To understand Peacock – who revelled in confronting his academic colleagues, and Ministers of the Crown – it is necessary to dwell on his formative war years in the Navy, much of which was spent using his brains and familiarity with the German language on Arctic convoy duty.

On the publication of his book, The Enigmatic Sailor (2003), Sir Michael Howard CH, sometime Chichele Professor of the History of War at Oxford University, wrote: “It provides a vivid picture of a little known aspect of the Second World War – much is known about the acquisition of enemy intelligence through Ultra at Bletchley Park, but very little has been published about its use especially at the sharp end at sea. You have done us all a service by providing so fascinating and tenable an account.”

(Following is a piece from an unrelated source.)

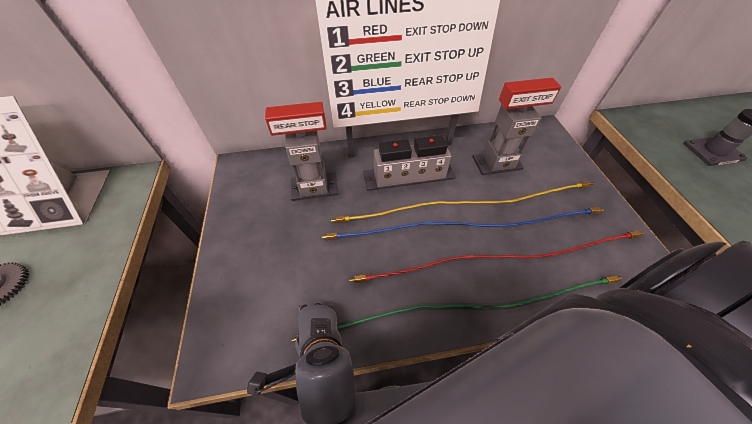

Peacock was called up to join the Royal Navy in April 1942 and served as a radio operator on East Coast convoys from August 1942 to June 1943. He found it was not difficult to grasp the essentials of radio communication and to learn how to search for wavelengths. However, the problem was that he had been taught literary German, not naval slang. But, as he was to do for half a century as an economist, he quickly mastered the unfamiliar.

One of Peacock’s ships, HMS Woolston, had a reputation for pitching and rolling sufficient to make even the most hardened sailor seasick. As compensation for this, ordinary seamen were paid an extra sixpence per day as “hard-lying money”. The young Peacock was outraged that Lady Astor, MP for Plymouth, considered this to be over-generous and tried in the House of Commons to have it stopped. Characteristically sharp, Peacock commented acidly, “Lady Astor based her case on her experience of having once spent a week before World War II on a destroyer in the South China Seas, but not, so far as is known, on the lower deck."

In 1954, when he edited Income Redistribution and Social Policy, the book which really established him as an economist, Peacock showed he had not forgotten the lessons of the lower deck.

Years later Peacock was asked by the UN to head an economic mission to Russia and whilst there received “a large envelope containing an impressive certificate signed by the chairman of the Soviet Committee on war veterans commending my war service". The British government later sent him a letter enclosing the Soviet medal. It came with “a stern message from the British Ministry of Defence. I was never to wear it alongside British decorations on official occasions!’’

At the end of the war, he received a letter of congratulation from the director of Naval Intelligence at the Admiralty, on his award of a DSC. The citation read: “For skill, resourcefulness and determination on special service with the Home Fleet."